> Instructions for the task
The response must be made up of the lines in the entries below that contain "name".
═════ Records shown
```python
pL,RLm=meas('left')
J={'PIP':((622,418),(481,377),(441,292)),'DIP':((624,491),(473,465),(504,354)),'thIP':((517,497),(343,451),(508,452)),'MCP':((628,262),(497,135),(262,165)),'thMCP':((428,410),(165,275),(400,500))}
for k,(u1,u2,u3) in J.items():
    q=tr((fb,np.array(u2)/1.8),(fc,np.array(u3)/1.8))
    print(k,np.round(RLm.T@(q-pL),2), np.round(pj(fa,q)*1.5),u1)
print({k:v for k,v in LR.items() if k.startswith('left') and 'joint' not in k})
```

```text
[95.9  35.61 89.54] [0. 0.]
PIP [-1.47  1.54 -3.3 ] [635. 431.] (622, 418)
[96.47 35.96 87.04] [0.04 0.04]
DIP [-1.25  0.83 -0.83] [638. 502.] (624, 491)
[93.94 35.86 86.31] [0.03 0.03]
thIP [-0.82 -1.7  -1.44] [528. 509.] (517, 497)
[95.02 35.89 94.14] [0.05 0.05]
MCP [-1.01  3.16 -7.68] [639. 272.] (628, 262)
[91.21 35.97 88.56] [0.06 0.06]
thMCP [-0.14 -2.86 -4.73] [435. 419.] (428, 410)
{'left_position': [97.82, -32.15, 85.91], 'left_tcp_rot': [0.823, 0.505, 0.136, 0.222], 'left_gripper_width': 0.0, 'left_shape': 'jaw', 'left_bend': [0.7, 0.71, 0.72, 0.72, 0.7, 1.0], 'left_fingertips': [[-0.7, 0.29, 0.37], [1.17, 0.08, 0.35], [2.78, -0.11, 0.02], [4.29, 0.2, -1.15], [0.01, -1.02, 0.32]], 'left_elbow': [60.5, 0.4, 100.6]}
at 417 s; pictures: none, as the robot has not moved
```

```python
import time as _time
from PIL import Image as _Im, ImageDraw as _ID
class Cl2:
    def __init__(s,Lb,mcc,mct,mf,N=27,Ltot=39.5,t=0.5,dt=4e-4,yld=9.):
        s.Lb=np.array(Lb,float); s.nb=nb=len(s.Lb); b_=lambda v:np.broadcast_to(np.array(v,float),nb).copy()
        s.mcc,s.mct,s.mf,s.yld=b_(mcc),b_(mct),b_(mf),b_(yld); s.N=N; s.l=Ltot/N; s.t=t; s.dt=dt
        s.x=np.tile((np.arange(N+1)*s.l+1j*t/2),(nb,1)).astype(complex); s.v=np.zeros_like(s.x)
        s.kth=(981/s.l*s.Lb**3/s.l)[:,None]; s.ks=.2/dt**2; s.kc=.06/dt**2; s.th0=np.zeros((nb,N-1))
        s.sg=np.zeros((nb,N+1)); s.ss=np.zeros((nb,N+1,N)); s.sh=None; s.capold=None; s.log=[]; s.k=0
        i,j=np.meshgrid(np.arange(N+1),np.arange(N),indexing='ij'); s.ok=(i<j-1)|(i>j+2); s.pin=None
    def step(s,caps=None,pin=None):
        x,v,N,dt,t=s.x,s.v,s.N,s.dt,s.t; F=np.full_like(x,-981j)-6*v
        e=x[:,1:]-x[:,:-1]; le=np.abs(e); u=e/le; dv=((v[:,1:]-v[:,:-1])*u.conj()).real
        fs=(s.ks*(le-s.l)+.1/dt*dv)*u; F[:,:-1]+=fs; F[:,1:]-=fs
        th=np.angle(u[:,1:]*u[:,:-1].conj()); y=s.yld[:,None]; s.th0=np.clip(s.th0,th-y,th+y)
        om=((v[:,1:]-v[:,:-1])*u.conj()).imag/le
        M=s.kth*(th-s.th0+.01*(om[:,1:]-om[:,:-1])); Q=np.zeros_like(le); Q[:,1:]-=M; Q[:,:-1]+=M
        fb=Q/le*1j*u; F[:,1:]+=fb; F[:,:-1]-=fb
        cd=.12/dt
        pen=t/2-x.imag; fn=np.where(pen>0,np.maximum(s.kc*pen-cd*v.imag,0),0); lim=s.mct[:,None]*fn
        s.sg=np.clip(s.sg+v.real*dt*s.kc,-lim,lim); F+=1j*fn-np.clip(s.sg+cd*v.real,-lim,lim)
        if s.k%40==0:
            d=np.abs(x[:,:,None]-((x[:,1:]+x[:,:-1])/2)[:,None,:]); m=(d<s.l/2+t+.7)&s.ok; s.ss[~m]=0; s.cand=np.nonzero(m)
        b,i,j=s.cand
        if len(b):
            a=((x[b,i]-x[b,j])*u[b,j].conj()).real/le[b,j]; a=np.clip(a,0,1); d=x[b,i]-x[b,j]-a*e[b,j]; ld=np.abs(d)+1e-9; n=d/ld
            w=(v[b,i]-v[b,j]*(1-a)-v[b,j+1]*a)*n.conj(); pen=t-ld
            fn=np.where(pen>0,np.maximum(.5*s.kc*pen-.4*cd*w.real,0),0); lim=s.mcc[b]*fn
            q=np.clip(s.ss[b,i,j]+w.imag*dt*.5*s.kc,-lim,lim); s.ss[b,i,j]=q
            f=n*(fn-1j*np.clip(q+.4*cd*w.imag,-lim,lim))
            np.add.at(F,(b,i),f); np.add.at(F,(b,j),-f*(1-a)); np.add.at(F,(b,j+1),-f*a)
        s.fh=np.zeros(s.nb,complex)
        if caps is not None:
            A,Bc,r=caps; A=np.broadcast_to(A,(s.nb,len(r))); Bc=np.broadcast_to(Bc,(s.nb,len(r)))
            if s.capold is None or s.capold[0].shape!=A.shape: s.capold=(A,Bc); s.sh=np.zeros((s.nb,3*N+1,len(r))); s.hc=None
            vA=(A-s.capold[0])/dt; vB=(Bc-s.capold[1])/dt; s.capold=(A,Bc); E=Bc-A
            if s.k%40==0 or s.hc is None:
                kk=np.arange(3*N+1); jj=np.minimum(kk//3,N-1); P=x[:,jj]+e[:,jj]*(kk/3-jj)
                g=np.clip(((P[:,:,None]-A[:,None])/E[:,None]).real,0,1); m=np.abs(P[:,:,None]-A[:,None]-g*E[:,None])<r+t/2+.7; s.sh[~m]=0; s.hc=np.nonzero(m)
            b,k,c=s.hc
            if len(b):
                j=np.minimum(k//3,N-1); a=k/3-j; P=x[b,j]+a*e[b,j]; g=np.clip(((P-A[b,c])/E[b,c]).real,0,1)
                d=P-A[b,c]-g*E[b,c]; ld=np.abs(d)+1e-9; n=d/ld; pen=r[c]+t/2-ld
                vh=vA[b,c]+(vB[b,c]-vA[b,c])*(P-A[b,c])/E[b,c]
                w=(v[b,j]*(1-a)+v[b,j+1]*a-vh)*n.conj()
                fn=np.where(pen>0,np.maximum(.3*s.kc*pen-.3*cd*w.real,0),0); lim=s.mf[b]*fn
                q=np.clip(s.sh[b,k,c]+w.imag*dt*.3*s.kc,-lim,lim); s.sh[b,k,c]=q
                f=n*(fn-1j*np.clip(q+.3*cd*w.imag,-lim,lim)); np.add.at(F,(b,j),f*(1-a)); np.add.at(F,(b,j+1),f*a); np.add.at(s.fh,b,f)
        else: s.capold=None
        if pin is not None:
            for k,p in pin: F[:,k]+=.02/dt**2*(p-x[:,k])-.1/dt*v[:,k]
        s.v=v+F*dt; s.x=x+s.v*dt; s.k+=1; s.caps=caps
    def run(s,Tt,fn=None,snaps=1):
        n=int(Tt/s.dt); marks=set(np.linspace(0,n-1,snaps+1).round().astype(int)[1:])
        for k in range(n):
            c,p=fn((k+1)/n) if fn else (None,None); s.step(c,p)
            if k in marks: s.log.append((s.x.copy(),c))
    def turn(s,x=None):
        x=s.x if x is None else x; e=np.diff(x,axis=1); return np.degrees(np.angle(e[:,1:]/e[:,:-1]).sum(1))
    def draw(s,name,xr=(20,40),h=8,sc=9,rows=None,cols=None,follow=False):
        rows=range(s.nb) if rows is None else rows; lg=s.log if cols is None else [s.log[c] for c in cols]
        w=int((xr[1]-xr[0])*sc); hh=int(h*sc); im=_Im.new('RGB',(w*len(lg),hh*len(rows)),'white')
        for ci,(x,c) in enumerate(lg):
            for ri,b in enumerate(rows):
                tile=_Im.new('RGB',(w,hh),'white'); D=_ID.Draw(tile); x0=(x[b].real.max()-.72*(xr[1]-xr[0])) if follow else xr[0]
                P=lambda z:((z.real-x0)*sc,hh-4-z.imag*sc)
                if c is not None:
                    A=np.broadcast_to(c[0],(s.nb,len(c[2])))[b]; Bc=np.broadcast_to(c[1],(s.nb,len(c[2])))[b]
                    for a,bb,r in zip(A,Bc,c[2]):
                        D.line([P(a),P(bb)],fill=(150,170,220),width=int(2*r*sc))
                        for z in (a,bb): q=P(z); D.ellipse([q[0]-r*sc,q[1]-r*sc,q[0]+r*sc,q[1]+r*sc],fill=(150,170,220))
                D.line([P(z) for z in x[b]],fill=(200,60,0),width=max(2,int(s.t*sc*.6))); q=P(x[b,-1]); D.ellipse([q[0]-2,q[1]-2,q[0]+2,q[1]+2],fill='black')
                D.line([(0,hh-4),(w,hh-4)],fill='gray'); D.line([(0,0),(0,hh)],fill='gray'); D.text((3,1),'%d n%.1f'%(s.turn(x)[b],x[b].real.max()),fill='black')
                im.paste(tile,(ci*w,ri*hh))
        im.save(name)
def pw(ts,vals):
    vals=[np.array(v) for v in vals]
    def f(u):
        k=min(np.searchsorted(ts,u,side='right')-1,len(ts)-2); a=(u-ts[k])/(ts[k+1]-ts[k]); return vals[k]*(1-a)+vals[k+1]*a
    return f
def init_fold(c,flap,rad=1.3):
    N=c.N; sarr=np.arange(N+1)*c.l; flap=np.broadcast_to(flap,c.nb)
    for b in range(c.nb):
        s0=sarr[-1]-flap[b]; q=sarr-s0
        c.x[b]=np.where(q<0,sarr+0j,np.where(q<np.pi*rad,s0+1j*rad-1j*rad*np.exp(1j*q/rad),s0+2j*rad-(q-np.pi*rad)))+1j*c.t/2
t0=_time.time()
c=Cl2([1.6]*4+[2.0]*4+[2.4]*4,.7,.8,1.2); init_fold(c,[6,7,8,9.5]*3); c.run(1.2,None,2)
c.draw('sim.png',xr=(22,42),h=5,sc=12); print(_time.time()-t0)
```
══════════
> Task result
    def draw(s,name,xr=(20,40),h=8,sc=9,rows=None,cols=None,follow=False):
        im.save(name)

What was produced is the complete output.